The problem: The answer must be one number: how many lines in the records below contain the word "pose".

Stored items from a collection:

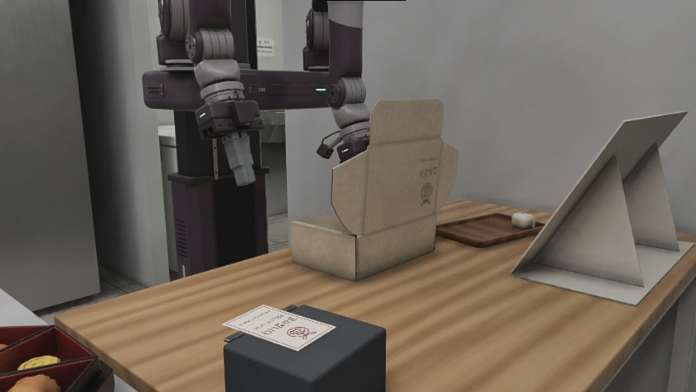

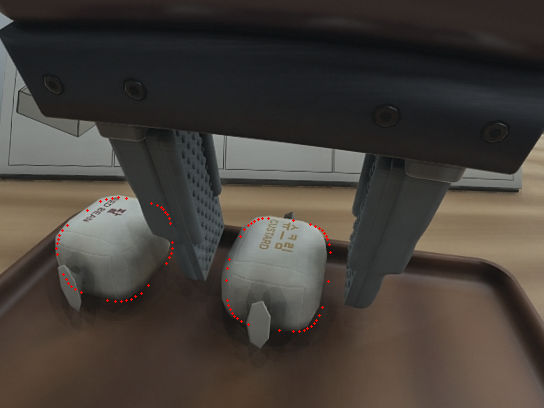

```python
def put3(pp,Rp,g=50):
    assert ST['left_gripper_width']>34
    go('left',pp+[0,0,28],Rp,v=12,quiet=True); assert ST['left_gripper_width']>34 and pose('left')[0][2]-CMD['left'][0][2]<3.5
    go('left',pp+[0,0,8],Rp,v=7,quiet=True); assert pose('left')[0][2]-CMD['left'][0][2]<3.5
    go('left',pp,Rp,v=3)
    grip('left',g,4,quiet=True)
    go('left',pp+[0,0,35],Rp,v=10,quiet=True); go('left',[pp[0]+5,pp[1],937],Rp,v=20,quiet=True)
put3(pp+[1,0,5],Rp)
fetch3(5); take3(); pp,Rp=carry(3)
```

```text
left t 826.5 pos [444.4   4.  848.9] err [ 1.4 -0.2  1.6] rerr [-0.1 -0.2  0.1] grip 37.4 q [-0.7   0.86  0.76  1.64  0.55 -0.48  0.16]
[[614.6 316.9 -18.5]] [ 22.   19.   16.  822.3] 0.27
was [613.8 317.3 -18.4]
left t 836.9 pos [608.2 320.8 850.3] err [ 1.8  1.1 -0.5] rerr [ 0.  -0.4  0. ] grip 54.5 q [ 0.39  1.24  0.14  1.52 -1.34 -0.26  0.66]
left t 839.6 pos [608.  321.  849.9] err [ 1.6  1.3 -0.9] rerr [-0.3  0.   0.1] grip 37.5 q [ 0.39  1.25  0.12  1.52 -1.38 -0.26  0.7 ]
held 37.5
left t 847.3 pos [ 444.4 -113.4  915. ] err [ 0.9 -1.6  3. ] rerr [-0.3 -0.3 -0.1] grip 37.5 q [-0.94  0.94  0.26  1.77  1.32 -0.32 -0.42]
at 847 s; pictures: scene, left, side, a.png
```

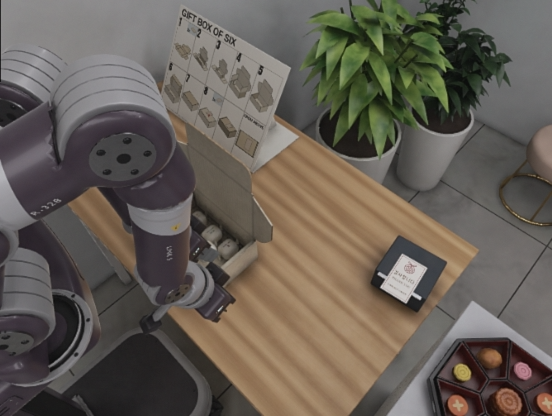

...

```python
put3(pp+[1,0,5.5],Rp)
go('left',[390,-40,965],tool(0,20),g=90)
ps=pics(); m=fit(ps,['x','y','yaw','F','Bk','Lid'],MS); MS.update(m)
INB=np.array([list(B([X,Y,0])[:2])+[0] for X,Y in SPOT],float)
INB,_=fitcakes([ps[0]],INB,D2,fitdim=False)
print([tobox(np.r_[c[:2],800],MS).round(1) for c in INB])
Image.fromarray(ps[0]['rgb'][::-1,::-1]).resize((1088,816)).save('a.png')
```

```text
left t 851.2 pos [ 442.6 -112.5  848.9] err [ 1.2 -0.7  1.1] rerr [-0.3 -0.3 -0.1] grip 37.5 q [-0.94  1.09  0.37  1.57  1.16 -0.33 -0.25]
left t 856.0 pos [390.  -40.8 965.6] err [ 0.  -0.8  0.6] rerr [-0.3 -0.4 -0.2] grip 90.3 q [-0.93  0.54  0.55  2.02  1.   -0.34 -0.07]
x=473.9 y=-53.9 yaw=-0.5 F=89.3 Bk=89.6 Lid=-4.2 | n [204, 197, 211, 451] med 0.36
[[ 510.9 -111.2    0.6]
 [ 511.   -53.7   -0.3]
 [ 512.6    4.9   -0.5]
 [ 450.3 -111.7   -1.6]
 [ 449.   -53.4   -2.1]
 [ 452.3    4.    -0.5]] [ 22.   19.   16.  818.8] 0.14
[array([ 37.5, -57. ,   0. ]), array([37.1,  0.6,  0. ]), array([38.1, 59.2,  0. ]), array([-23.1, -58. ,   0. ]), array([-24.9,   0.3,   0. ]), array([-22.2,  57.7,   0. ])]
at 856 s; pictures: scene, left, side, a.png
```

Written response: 2